Thursday, November 01, 2012

My “Novus Ordo” Moment

I should begin by saying that I despise the term "Novus Ordo." It carries with it among Catholic traditionalists, certain pejorative associations, which I believe do a great injustice to what is, by all accounts, a legitimate form of the Sacrifice of the Mass, if one often done carelessly. And yet I have employed it here for certain less pejorative associations which it also carries, those which bespeak of mediocrity, of lukewarmness, in our devotion to the sacred liturgy -- in other words, for want of a better term, and with tongue firmly in cheek.

Tonight, as the Feast of All Saints is a holyday of obligation, and I am loathe to drive all over creation, even for my preference of the Traditional form of the Roman Mass, I visited a parish in northern Arlington to which I belonged some years ago. It has always been known as a "conservative" parish, and I was rather active there. I was an altar server on weeknights, before the pastor got a burr in his saddle and insisted that only young boys serve, no matter how late and unkempt they were. I was a reader, before a new pastor came along and decided to introduce the role of "commentator," who would introduce the Mass at the beginning, accompanied by some inane sermonette.

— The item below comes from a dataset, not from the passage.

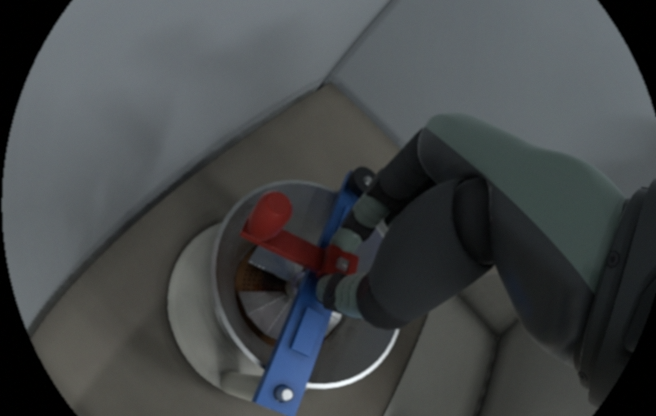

Now, the role of commentator is mentioned in the General Instruction of the Roman Missal, but people usually misread its purpose there, and this pastor was no exception. But the priest wanted to "give laypeople something to do," and the coordinator of readers, who would have believed the earth was flat if a priest were to tell him so, went back on his agreement to leave me out of the rotation for this repugnant task. So I quit being a reader. The boys who served continued to appear one at a time on the altar after the Mass had already started, and young ladies in short skirts and the occasional go-go boots continued to read the Scriptures, as well as serve as "communion ministers."

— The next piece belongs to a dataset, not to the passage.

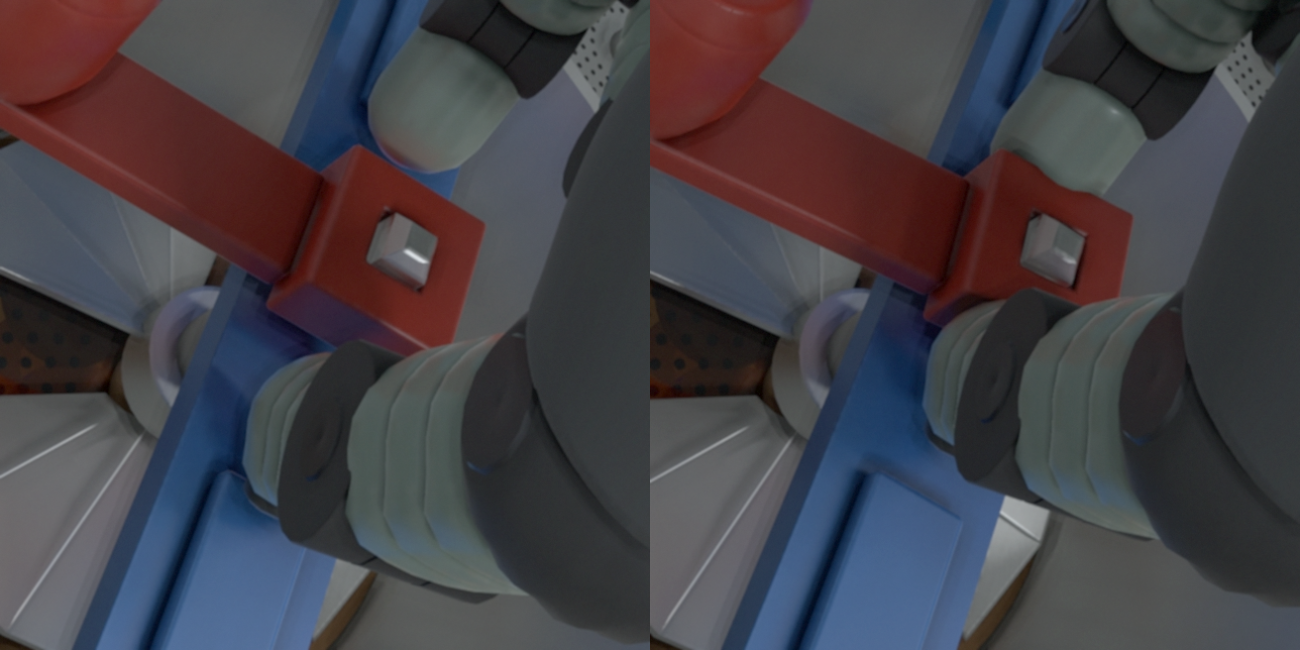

Then, fortune smiled on me, and I moved to southern Arlington.

My canonical parish is in the hands of those who promote errors against the Faith (which I can prove to my bishop with vivid accuracy and detail, if he had ten minutes with nothing better to do), so I don't go there. I drive seven miles every Sunday to be a Master of Ceremonies (and as need be, a sacristan) for the Traditional Latin Mass. It is what I prefer, and a form of the Roman Mass which I appreciate more with each passing year; indeed, with each passing Sunday. But during the week, on such days as this, I don't always have it.

Tonight, the Mass was crowded with people who were unable to go to Mass on their lunch hour. The celebrant processed in with the entrance hymn, alone. The altar server eventually took his place over in the corner at some discreet moment during the readings. The homily, while not heterodox in any way, was of the variety that would be written by the specialist in greeting cards. It filled our minds, much as would a bag of potato chips would fill our stomachs. The altar server did the absolute minimum (God forbid he should ring any bells as they once did even while I was there), nobody held hands at the Lord's Prayer, there was an adequate showing of handshaking at the Sign of Peace, the ushers were all men, and the "communion ministers" were all women. In other words, nothing had changed in over a decade since I had left.

I had heard, about a year ago, that the pastor was considering altar girls. He wanted "to give the girls the same opportunity as the boys," one would imagine, to show up late and do as little as possible. Or perhaps they wouldn't be late. Perhaps, being more mature at the age common to altar service in a parish, they would do a much better job than the boys, as I rather expect they would. He probably learned that most of the boys would quit, if only out of intimidation, and that he would have traded an imaginary injustice for a real one. Thank goodness he thought the better of it.

And thank goodness he got rid of that ridiculous sermonette before the start of Mass.

Much is said about restoring the sacred to the liturgy. Indeed, the Holy Father has said much about it, and has engaged in what the good Father Zuhlsdorf has called a "Marshall Plan" to elevate the ars celebrandi of the "Novus Ordo Missae" (the term I prefer over that other one, by the way). The revised English translation has made a noticeable difference. But the Mass is an action performed, as opposed to a series of words and texts to be gotten through.

Someday the realization of that shortcoming will be "gotten through" to us -- Deo volente!